Yanagihara (The People in the Trees, 2013) takes the still-bold leap of writing about characters who don’t share her background; in addition to being male, JB is African-American, Malcolm has a black father and white mother, Willem is white, and “Jude’s race was undetermined”—deserted at birth, he was raised in a monastery and had an unspeakably traumatic childhood that’s revealed slowly over the course of the book. Two of them are gay, one straight and one bisexual. There isn’t a single significant female character, and for a long novel, there isn’t much plot. There aren’t even many markers of what’s happening in the outside world; Jude moves to a loft in SoHo as a young man, but we don’t see the neighborhood change from gritty artists’ enclave to glitzy tourist destination.

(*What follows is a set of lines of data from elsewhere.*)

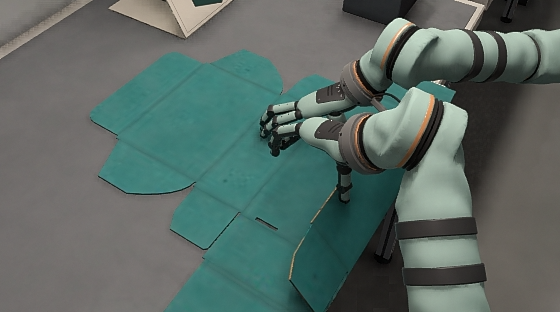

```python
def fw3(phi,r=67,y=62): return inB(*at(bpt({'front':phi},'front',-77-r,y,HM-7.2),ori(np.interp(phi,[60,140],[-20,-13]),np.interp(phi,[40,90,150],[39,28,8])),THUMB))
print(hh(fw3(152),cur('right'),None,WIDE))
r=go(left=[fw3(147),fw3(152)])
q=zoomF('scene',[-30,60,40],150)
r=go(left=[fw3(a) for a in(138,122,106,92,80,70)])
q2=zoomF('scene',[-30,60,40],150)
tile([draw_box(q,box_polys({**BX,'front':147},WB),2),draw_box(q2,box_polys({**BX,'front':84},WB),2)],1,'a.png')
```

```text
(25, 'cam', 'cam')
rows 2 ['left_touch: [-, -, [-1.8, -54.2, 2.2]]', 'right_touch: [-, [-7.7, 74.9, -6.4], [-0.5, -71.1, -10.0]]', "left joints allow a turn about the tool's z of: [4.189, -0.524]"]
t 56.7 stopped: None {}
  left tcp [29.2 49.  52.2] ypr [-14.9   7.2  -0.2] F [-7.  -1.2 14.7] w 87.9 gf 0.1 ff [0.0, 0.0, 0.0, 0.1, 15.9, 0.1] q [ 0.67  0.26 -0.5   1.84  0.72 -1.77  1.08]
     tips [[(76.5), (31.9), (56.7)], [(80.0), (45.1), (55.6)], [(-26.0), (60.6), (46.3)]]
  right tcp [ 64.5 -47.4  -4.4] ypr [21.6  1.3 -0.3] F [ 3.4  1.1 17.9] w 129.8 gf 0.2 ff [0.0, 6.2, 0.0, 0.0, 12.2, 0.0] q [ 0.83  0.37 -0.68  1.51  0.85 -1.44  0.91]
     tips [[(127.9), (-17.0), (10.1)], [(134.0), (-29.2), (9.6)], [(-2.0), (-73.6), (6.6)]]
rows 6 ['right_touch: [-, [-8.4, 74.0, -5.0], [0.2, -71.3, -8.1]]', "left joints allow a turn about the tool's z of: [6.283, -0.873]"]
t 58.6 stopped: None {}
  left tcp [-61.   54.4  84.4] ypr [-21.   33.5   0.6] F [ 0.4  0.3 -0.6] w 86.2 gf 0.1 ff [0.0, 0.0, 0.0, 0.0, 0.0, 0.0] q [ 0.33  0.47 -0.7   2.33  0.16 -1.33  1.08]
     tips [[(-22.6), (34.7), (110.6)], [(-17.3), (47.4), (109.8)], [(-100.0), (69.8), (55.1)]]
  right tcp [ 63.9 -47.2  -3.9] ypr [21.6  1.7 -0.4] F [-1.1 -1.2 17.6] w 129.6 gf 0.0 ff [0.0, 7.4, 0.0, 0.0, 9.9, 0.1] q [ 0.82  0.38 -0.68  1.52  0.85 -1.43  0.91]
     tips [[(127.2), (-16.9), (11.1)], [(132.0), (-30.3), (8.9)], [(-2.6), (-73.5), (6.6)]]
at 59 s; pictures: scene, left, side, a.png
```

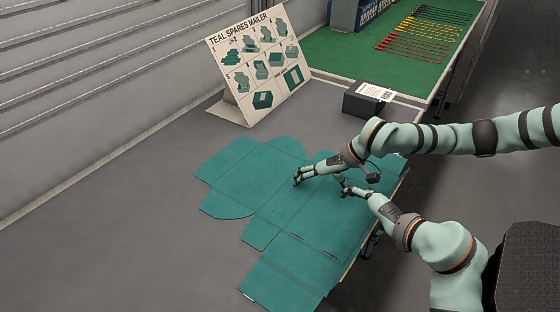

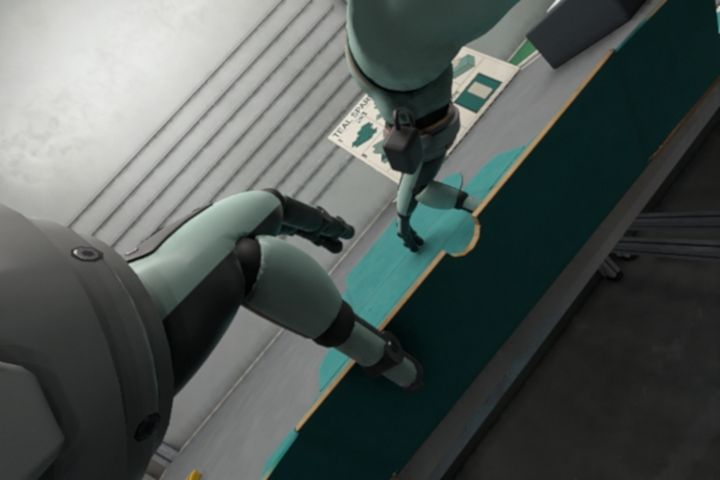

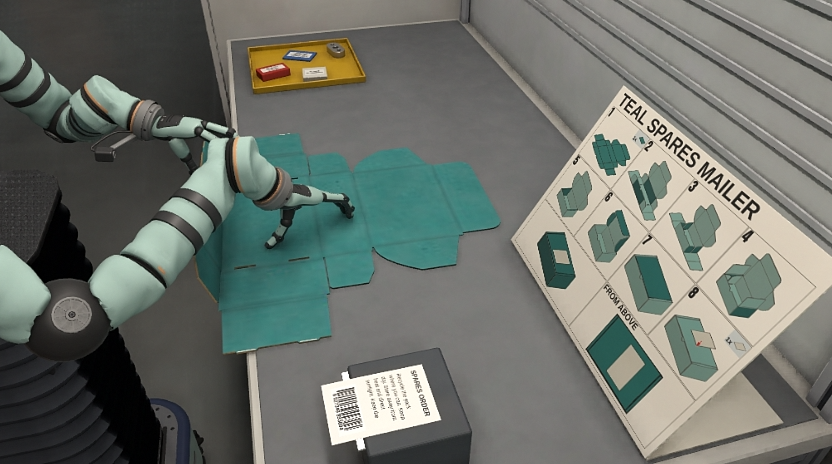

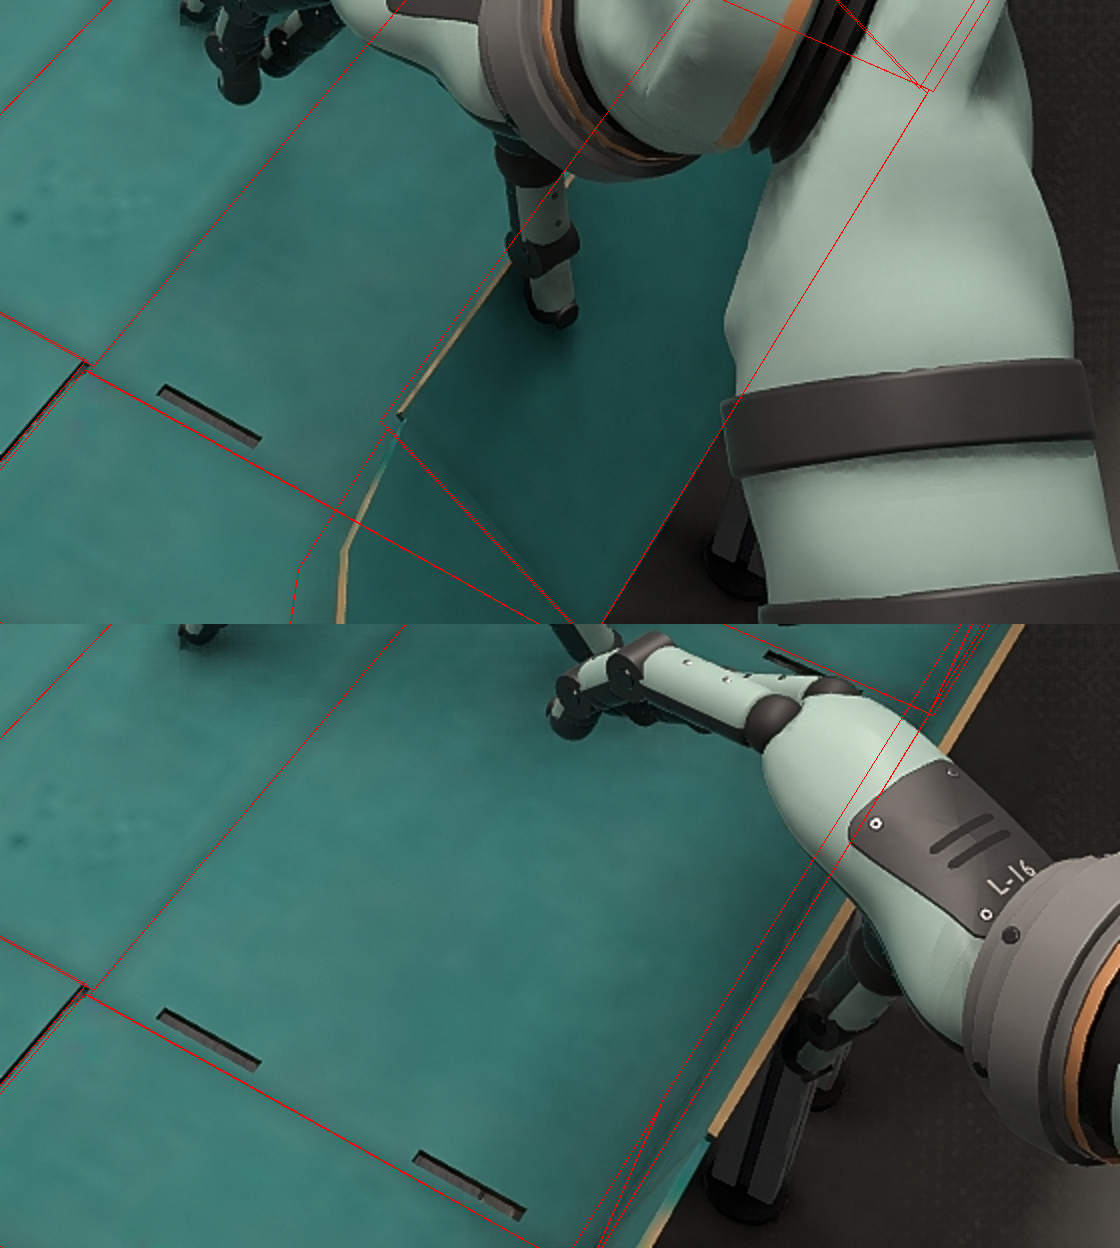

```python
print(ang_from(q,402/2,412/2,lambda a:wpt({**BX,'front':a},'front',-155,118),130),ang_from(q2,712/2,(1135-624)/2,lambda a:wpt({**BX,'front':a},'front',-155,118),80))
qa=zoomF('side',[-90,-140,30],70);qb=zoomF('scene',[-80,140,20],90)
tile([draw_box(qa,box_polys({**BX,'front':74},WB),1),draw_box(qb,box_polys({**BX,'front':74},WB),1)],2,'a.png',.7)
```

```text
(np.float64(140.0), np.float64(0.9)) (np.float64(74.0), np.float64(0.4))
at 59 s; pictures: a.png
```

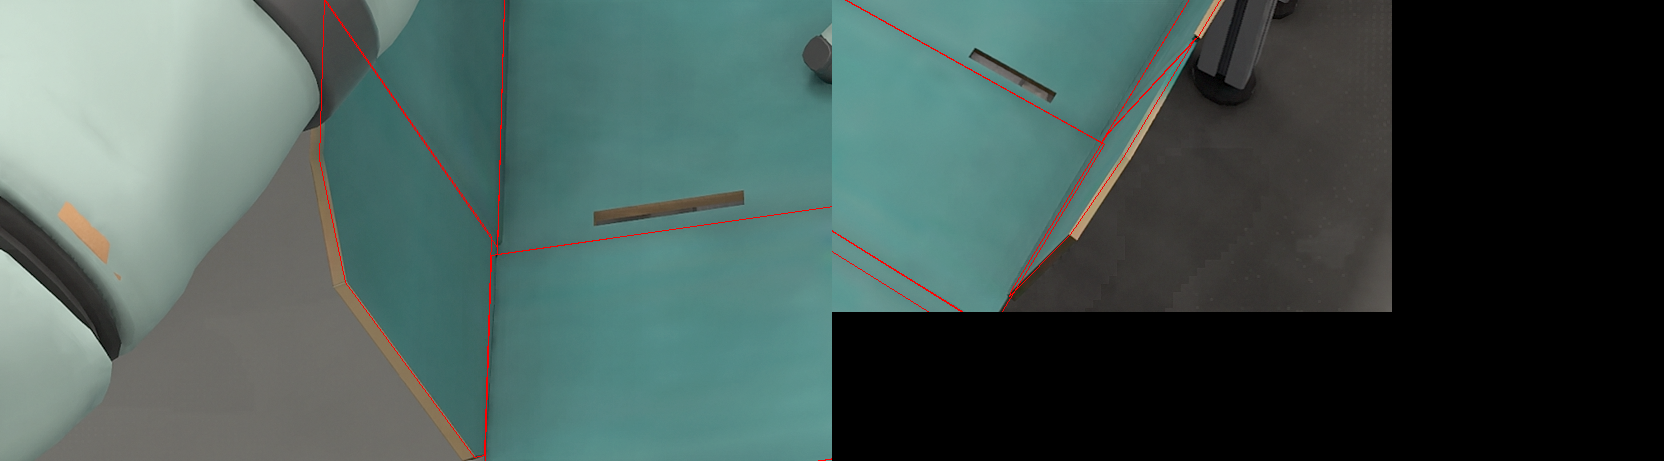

What we get instead is an intensely interior look at the friends’ psyches and relationships, and it’s utterly enthralling. The four men think about work and creativity and success and failure; they cook for each other, compete with each other and jostle for each other’s affection. JB bases his entire artistic career on painting portraits of his friends, while Malcolm takes care of them by designing their apartments and houses. When Jude, as an adult, is adopted by his favorite Harvard law professor, his friends join him for Thanksgiving in Cambridge every year. And when Willem becomes a movie star, they all bask in his glow. Eventually, the tone darkens and the story narrows to focus on Jude as the pain of his past cuts deep into his carefully constructed life.  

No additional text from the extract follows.